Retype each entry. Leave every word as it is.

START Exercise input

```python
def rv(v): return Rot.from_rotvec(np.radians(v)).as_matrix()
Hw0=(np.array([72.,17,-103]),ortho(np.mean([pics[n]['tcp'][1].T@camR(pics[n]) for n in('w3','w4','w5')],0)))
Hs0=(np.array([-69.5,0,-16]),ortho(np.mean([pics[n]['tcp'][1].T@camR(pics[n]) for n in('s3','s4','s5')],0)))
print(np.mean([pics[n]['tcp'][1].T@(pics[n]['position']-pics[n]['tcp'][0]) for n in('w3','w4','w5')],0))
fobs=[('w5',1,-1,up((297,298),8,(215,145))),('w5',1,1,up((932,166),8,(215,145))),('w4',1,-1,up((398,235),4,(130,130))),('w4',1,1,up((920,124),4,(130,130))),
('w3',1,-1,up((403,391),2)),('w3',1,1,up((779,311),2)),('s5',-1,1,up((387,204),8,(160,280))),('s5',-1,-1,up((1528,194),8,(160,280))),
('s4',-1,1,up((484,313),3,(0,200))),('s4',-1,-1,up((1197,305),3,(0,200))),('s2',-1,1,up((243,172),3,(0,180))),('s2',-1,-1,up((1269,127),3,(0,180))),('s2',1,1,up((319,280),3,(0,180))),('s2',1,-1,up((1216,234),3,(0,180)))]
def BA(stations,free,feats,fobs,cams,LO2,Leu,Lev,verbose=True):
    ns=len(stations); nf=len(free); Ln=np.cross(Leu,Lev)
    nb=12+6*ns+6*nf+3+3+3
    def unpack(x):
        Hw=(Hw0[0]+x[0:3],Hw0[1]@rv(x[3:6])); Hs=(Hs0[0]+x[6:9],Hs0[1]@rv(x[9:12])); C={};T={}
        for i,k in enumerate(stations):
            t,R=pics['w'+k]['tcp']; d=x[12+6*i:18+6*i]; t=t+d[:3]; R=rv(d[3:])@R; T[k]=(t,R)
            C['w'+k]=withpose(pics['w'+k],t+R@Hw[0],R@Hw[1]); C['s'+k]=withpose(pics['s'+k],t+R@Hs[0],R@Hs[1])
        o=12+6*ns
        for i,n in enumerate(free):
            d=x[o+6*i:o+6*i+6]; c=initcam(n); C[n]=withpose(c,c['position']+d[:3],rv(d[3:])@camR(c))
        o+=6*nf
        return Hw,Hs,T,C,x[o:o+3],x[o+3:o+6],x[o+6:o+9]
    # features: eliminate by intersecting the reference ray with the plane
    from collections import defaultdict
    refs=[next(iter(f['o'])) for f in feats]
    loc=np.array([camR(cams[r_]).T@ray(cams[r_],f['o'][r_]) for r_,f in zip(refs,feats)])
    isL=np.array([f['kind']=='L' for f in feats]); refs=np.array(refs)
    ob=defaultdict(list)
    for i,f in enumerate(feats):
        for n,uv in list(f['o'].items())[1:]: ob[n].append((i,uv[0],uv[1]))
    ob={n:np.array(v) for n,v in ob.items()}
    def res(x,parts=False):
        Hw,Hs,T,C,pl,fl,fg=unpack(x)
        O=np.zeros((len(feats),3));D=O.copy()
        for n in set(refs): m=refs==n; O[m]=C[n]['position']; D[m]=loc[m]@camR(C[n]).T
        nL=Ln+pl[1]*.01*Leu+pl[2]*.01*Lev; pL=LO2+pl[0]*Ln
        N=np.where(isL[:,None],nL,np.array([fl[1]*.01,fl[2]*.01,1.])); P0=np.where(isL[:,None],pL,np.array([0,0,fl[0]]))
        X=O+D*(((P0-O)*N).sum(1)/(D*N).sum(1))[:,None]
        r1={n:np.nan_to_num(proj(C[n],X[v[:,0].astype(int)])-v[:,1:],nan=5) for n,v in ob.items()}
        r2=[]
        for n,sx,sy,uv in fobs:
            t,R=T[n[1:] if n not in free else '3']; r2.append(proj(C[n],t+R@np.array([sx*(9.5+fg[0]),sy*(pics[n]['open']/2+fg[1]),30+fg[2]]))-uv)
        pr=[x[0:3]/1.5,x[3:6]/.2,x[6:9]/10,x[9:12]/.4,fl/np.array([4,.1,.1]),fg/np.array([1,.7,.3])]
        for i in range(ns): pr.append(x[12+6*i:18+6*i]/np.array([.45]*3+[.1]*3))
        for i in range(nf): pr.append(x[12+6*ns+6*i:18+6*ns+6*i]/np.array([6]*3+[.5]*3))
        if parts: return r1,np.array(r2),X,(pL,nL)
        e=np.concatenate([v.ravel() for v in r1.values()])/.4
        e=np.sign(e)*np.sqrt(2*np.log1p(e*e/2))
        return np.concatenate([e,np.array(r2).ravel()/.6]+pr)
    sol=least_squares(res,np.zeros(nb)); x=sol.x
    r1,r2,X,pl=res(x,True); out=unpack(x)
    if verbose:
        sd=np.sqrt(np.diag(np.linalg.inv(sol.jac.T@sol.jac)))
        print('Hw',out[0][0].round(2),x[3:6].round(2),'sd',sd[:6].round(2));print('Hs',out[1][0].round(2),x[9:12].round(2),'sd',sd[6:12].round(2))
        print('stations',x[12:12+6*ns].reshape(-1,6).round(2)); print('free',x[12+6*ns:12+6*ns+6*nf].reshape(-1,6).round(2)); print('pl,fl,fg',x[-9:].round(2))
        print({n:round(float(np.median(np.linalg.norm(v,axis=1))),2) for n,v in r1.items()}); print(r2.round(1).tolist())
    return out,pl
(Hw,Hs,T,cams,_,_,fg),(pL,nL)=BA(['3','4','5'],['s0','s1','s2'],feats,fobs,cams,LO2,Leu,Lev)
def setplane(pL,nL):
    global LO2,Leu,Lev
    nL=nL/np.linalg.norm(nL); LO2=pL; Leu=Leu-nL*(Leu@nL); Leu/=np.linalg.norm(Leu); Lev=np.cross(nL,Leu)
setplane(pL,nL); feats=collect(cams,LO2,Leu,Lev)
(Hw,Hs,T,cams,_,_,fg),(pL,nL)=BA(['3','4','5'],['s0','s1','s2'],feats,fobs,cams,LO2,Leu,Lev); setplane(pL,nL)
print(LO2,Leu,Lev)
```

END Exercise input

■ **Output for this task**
```python
def rv(v): return Rot.from_rotvec(np.radians(v)).as_matrix()
Hw0=(np.array([72.,17,-103]),ortho(np.mean([pics[n]['tcp'][1].T@camR(pics[n]) for n in('w3','w4','w5')],0)))
Hs0=(np.array([-69.5,0,-16]),ortho(np.mean([pics[n]['tcp'][1].T@camR(pics[n]) for n in('s3','s4','s5')],0)))
print(np.mean([pics[n]['tcp'][1].T@(pics[n]['position']-pics[n]['tcp'][0]) for n in('w3','w4','w5')],0))
fobs=[('w5',1,-1,up((297,298),8,(215,145))),('w5',1,1,up((932,166),8,(215,145))),('w4',1,-1,up((398,235),4,(130,130))),('w4',1,1,up((920,124),4,(130,130))),
('w3',1,-1,up((403,391),2)),('w3',1,1,up((779,311),2)),('s5',-1,1,up((387,204),8,(160,280))),('s5',-1,-1,up((1528,194),8,(160,280))),
('s4',-1,1,up((484,313),3,(0,200))),('s4',-1,-1,up((1197,305),3,(0,200))),('s2',-1,1,up((243,172),3,(0,180))),('s2',-1,-1,up((1269,127),3,(0,180))),('s2',1,1,up((319,280),3,(0,180))),('s2',1,-1,up((1216,234),3,(0,180)))]
def BA(stations,free,feats,fobs,cams,LO2,Leu,Lev,verbose=True):
    ns=len(stations); nf=len(free); Ln=np.cross(Leu,Lev)
    nb=12+6*ns+6*nf+3+3+3
    def unpack(x):
        Hw=(Hw0[0]+x[0:3],Hw0[1]@rv(x[3:6])); Hs=(Hs0[0]+x[6:9],Hs0[1]@rv(x[9:12])); C={};T={}
        for i,k in enumerate(stations):
            t,R=pics['w'+k]['tcp']; d=x[12+6*i:18+6*i]; t=t+d[:3]; R=rv(d[3:])@R; T[k]=(t,R)
            C['w'+k]=withpose(pics['w'+k],t+R@Hw[0],R@Hw[1]); C['s'+k]=withpose(pics['s'+k],t+R@Hs[0],R@Hs[1])
        o=12+6*ns
        for i,n in enumerate(free):
            d=x[o+6*i:o+6*i+6]; c=initcam(n); C[n]=withpose(c,c['position']+d[:3],rv(d[3:])@camR(c))
        o+=6*nf
        return Hw,Hs,T,C,x[o:o+3],x[o+3:o+6],x[o+6:o+9]
    # features: eliminate by intersecting the reference ray with the plane
    from collections import defaultdict
    refs=[next(iter(f['o'])) for f in feats]
    loc=np.array([camR(cams[r_]).T@ray(cams[r_],f['o'][r_]) for r_,f in zip(refs,feats)])
    isL=np.array([f['kind']=='L' for f in feats]); refs=np.array(refs)
    ob=defaultdict(list)
    for i,f in enumerate(feats):
        for n,uv in list(f['o'].items())[1:]: ob[n].append((i,uv[0],uv[1]))
    ob={n:np.array(v) for n,v in ob.items()}
    def res(x,parts=False):
        Hw,Hs,T,C,pl,fl,fg=unpack(x)
        O=np.zeros((len(feats),3));D=O.copy()
        for n in set(refs): m=refs==n; O[m]=C[n]['position']; D[m]=loc[m]@camR(C[n]).T
        nL=Ln+pl[1]*.01*Leu+pl[2]*.01*Lev; pL=LO2+pl[0]*Ln
        N=np.where(isL[:,None],nL,np.array([fl[1]*.01,fl[2]*.01,1.])); P0=np.where(isL[:,None],pL,np.array([0,0,fl[0]]))
        X=O+D*(((P0-O)*N).sum(1)/(D*N).sum(1))[:,None]
        r1={n:np.nan_to_num(proj(C[n],X[v[:,0].astype(int)])-v[:,1:],nan=5) for n,v in ob.items()}
        r2=[]
        for n,sx,sy,uv in fobs:
            t,R=T[n[1:] if n not in free else '3']; r2.append(proj(C[n],t+R@np.array([sx*(9.5+fg[0]),sy*(pics[n]['open']/2+fg[1]),30+fg[2]]))-uv)
        pr=[x[0:3]/1.5,x[3:6]/.2,x[6:9]/10,x[9:12]/.4,fl/np.array([4,.1,.1]),fg/np.array([1,.7,.3])]
        for i in range(ns): pr.append(x[12+6*i:18+6*i]/np.array([.45]*3+[.1]*3))
        for i in range(nf): pr.append(x[12+6*ns+6*i:18+6*ns+6*i]/np.array([6]*3+[.5]*3))
        if parts: return r1,np.array(r2),X,(pL,nL)
        e=np.concatenate([v.ravel() for v in r1.values()])/.4
        e=np.sign(e)*np.sqrt(2*np.log1p(e*e/2))
        return np.concatenate([e,np.array(r2).ravel()/.6]+pr)
    sol=least_squares(res,np.zeros(nb)); x=sol.x
    r1,r2,X,pl=res(x,True); out=unpack(x)
    if verbose:
        sd=np.sqrt(np.diag(np.linalg.inv(sol.jac.T@sol.jac)))
        print('Hw',out[0][0].round(2),x[3:6].round(2),'sd',sd[:6].round(2));print('Hs',out[1][0].round(2),x[9:12].round(2),'sd',sd[6:12].round(2))
        print('stations',x[12:12+6*ns].reshape(-1,6).round(2)); print('free',x[12+6*ns:12+6*ns+6*nf].reshape(-1,6).round(2)); print('pl,fl,fg',x[-9:].round(2))
        print({n:round(float(np.median(np.linalg.norm(v,axis=1))),2) for n,v in r1.items()}); print(r2.round(1).tolist())
    return out,pl
(Hw,Hs,T,cams,_,_,fg),(pL,nL)=BA(['3','4','5'],['s0','s1','s2'],feats,fobs,cams,LO2,Leu,Lev)
def setplane(pL,nL):
    global LO2,Leu,Lev
    nL=nL/np.linalg.norm(nL); LO2=pL; Leu=Leu-nL*(Leu@nL); Leu/=np.linalg.norm(Leu); Lev=np.cross(nL,Leu)
setplane(pL,nL); feats=collect(cams,LO2,Leu,Lev)
(Hw,Hs,T,cams,_,_,fg),(pL,nL)=BA(['3','4','5'],['s0','s1','s2'],feats,fobs,cams,LO2,Leu,Lev); setplane(pL,nL)
print(LO2,Leu,Lev)
```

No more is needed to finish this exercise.